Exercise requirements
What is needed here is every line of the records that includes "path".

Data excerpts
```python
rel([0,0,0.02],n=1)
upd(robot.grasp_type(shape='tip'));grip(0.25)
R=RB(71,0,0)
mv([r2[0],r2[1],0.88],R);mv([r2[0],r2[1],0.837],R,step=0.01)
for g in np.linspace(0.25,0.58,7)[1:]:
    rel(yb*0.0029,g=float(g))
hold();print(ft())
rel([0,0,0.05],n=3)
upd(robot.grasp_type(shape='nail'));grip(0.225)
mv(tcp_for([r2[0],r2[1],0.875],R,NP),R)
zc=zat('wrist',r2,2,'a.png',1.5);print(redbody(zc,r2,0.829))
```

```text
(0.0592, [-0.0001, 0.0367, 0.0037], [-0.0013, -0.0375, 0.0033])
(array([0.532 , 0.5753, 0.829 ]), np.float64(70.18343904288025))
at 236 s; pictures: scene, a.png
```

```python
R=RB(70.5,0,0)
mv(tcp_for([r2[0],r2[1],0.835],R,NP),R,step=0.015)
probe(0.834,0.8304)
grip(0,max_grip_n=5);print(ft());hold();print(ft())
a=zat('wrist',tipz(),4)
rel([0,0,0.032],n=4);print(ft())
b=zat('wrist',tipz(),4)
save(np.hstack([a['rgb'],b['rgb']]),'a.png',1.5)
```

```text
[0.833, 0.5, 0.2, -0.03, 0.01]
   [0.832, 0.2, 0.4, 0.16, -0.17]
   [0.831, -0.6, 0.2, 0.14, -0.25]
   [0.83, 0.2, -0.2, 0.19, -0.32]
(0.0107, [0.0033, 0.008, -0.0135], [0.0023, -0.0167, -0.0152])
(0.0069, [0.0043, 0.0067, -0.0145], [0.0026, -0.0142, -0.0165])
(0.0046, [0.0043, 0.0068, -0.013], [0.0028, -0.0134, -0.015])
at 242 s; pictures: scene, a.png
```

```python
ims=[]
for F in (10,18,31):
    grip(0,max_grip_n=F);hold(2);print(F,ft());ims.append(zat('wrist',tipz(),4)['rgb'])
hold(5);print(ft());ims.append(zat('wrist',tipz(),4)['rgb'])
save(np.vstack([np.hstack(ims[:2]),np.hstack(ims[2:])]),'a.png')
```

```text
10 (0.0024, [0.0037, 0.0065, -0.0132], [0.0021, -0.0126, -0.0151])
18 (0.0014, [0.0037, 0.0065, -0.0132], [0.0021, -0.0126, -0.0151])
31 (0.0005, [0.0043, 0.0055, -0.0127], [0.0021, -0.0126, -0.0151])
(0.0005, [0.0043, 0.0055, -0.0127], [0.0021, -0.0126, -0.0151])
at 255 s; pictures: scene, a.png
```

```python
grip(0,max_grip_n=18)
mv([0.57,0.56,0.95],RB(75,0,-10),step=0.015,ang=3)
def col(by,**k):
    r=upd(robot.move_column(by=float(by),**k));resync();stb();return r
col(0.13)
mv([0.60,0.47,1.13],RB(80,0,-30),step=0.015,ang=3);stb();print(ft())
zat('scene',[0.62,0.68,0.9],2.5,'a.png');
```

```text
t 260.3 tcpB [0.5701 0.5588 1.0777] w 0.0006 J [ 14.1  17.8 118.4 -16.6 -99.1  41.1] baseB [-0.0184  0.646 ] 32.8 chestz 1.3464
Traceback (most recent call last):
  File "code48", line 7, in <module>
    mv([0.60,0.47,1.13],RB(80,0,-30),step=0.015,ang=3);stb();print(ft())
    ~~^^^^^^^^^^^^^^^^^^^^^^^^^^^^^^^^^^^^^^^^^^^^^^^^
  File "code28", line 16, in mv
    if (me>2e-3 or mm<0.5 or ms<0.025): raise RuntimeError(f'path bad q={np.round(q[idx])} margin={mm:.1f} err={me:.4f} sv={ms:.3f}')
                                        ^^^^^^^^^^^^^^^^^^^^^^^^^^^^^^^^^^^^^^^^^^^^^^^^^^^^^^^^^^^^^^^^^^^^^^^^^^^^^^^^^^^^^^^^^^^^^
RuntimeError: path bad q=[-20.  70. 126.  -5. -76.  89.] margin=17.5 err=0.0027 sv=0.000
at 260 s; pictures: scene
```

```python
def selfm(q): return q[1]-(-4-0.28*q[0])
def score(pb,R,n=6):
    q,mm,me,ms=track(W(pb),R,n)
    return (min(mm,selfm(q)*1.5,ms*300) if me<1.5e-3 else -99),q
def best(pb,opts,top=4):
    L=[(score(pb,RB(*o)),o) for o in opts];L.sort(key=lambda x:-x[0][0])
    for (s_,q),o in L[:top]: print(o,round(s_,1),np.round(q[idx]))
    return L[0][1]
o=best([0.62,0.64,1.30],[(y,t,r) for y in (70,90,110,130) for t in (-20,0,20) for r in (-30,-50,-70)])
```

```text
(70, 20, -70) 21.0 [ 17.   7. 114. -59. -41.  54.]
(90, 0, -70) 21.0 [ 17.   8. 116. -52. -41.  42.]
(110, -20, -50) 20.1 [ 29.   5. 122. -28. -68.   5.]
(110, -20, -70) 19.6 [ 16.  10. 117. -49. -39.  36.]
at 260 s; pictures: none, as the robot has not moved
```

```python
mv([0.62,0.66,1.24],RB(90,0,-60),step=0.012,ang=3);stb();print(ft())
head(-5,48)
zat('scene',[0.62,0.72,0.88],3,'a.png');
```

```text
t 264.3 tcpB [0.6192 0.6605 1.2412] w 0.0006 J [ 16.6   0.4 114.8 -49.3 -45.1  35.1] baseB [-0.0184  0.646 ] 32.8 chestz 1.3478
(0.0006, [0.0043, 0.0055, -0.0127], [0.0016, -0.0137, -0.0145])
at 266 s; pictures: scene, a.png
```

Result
    if (me>2e-3 or mm<0.5 or ms<0.025): raise RuntimeError(f'path bad q={np.round(q[idx])} margin={mm:.1f} err={me:.4f} sv={ms:.3f}')
RuntimeError: path bad q=[-20.  70. 126.  -5. -76.  89.] margin=17.5 err=0.0027 sv=0.000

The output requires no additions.